Corsa e grinta, il Pescara c’è ma serve anche equilibrio

27 Settembre 2021

Biancazzurri fisicamente al top della condizione, però va registrata la fase difensiva Domani con il Gubbio fuori per infortunio il difensore Ingrosso, Cancellotti scalpita

PESCARA. Tanti indizi sono diventati una prova concreta. Il Pescara ha qualità offensive di primissimo livello, una condizione atletica straordinaria ma ha carenze pericolose nell’ampio concetto di fase difensiva. E un’oggettiva difficoltà numerica nel cuore del centrocampo con l’infortunio di Pompetti che costringe Rizzo e Memushaj agli straordinari. La coperta è molto corta considerate le difficoltà di Diambo e Valdifiori nel ricoprire il ruolo così come lo intende l’allenatore biancazzurro Auteri. Il lavoro della settimana è sempre stato e sarà la medicina giusta per migliorare la fase di non possesso e provare a non subire gol. In campionato sono 6 le reti incassate su 5 partite, decisamente troppe. Come mai non si riesce a trovare una quadra? Come mai la squadra concede sempre tante palle gol agli avversari che arrivano dalle parti di Di Gennaro con apparente facilità?
L’allenatore biancazzurro non vuole sentir parlare di numeri legati al modulo ma quel che conta è l’interpretazione che però sta venendo meno nella fase di non possesso: per vincere i campionati occorre correggere la casella dei gol subiti. Un particolare che ha sorpreso contro la Viterbese è la difficoltà, nel primo tempo, di costruire occasioni da rete. Mai il Pescara aveva faticato tanto sotto quel punto di vista: contraccolpo per il gol subito a freddo o merito della lettura della partita di Dal Canto?
Ieri intanto la squadra è tornata ad allenarsi in vista della trasferta di domani a Gubbio (ore 21).
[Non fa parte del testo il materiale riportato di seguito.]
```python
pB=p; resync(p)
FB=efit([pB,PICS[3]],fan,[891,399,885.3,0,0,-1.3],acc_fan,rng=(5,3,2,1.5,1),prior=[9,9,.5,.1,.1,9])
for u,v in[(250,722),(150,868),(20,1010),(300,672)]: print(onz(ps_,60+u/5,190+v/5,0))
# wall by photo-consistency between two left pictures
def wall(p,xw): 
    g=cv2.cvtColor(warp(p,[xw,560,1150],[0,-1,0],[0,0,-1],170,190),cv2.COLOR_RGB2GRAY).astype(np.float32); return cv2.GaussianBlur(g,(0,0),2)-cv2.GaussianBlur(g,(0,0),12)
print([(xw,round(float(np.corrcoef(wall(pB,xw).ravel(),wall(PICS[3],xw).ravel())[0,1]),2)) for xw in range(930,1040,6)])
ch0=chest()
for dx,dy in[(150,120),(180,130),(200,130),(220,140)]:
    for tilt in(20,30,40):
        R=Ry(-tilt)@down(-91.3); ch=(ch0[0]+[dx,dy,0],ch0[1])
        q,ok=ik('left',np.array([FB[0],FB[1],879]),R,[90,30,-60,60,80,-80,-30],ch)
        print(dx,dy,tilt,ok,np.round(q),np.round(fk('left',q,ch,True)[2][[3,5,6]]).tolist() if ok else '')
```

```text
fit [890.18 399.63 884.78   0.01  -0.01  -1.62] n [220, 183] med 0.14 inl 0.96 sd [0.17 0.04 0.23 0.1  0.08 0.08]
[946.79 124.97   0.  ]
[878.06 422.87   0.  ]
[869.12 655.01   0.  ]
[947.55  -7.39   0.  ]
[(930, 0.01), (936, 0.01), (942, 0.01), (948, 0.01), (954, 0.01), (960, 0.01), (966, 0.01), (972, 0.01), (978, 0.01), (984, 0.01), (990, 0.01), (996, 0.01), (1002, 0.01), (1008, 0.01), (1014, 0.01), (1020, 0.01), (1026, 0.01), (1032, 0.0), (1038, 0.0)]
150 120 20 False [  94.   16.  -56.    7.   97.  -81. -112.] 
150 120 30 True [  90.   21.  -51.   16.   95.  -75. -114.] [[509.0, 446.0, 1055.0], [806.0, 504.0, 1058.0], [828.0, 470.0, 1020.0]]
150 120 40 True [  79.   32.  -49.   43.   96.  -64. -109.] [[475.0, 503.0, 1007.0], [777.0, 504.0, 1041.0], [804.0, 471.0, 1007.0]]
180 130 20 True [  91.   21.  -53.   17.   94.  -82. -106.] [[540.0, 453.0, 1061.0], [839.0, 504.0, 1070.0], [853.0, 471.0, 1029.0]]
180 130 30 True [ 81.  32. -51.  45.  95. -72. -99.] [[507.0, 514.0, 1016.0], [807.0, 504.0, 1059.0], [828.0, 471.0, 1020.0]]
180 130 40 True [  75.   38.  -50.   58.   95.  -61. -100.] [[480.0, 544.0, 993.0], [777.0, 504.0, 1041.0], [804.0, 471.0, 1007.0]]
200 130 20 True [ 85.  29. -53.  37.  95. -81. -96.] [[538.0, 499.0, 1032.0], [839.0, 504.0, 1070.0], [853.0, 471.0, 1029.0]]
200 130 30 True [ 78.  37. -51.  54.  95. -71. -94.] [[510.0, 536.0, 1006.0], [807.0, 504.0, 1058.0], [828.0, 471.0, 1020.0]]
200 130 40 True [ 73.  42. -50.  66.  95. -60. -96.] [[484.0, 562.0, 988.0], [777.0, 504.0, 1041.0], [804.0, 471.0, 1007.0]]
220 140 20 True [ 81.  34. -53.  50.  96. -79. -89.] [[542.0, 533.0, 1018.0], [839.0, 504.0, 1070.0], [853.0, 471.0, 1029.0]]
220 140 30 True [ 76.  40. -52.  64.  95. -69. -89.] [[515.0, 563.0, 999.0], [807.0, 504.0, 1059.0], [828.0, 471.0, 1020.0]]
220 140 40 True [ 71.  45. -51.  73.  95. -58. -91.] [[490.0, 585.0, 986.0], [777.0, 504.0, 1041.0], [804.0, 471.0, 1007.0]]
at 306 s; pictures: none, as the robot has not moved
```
Quasi certo il forfait del difensore Ingrosso che ha una contusione alla coscia destra e che oggi verrà sottoposto agli esami strumentali, Pompetti ne avrà almeno per altri 10 giorni mentre è sulla via del recupero Bocic. Auteri domani sera (ore 21) cambierà nuovamente: scalpitano Cancellotti e Frascatore per sostituire l’indisponibile Ingrosso, Clemenza potrebbe tornare al posto di Galano mentre De Marchi dovrebbe riprendersi la maglia da titolare. D’Ursi? L’ex Bari non riesce a sbloccarsi in campionato ma ha delle qualità che in pochi possiedono in categoria. Il Gubbio è squadra solida e compatta, non ha mai perso e si trova a ridosso delle primissime posizioni motivo per cui servirà una partita completamente differente rispetto a quella fatta contro la Viterbese. Sarà necessario, e dobbiamo ripeterci, ridurre al minimo gli errori tecnico tattici della fase di non possesso. Il ds del Pescara Luca Matteassi ha sempre le idee chiare. «Si era messa male la partita e non abbiamo fatto la nostra solita gara. Forse avevamo abituato tutti troppo bene, piano piano abbiamo fatto meglio e abbiamo rimesso in piedi il match ma ora non ci pensiamo più e guardiamo al Gubbio».
La sfida agli umbri di domani sarà la seconda delle tre gare in una settimana e un fattore determinante in positivo per il Pescara potrebbe essere la condizione atletica. Matteassi subito dopo il match contro la Viterbese ha evidenziato questo aspetto. «Noi stiamo davvero molto bene, nel finale eravamo lì a mettere pressione ai nostri avversari e a spingere. Fisicamente stiamo al top e corriamo più degli altri». Oggi in mattinata la rifinitura e poi la partenza per Gubbio con la speranza di poter tornare con tre punti pesanti come il piombo. E senza far venire il batticuore a Di Gennaro.